幽霊という存在は、それを知らない人に積極的に関わらせるようなものではないのです。何故ならば、人間が持っている常識を外れているからです。
「ただ、逆に絶対止めた方がいいかってことになると、それも違うと思いますけどね。結局は栞さんがどうしたいか――あ、いや」
「ん?」
いま言った事情を押してでも家族に会いたいと栞さんが思うなら、そうするべきだと思います。そして、そう思ったからその思ったことを口にしてみたわけですが、しかしそれを言い切る直前、欠けていることがあるんじゃないだろうかと。

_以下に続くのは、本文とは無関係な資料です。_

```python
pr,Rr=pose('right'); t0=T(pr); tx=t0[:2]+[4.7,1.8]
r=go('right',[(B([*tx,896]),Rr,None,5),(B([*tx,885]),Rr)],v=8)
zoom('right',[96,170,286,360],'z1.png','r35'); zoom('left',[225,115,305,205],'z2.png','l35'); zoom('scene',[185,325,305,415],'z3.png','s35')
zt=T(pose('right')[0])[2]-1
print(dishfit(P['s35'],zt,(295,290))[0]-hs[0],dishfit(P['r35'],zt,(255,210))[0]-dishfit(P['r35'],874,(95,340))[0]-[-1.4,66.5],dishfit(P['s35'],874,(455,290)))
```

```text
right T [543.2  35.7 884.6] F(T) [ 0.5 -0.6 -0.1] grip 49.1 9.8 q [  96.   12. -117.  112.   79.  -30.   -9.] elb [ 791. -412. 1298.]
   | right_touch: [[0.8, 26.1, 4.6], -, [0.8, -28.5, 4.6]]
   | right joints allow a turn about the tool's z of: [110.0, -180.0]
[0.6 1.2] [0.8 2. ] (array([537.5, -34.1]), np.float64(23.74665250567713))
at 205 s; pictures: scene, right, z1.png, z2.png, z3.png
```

「栞さんだけじゃなくて、僕がどう考えてるのかっていうのも関わってくるんでしょうね。栞さんとはこういう関係なんですし、これから先のことも考えたら」
頭に浮かんだのは、霧原さんが話していた結婚についての話。もちろん気が早いどころではないことなのですが、しかし相手が年を取るようになったという点については、霧原さん深道さんと同じ状況なわけで。
「ありがとう」
礼を言われてしまいました。
「いや、まだ何も考えてないも同然なんですけどね」
「何か考えようとしてくれてることについて、だよ」
……そう言われてしまっては、どうにもこうにも。
「でも、そういうことなら私もうかうかしてられないね。こうくんだけが先に答えを思い付いちゃったら、ただこうくんに頼っただけになっちゃうし」
「いつもだったら頼ってくださいって言い返すところですけど、今回はそうなりますねえ」
なんせ栞さんのご両親の話なので、僕と栞さんのどちらの意見がより重要かといえば、それはやはり栞さんの意見なのです。だったらば、僕が僕の意見だけで話を推し進めるわけにもいきますまい。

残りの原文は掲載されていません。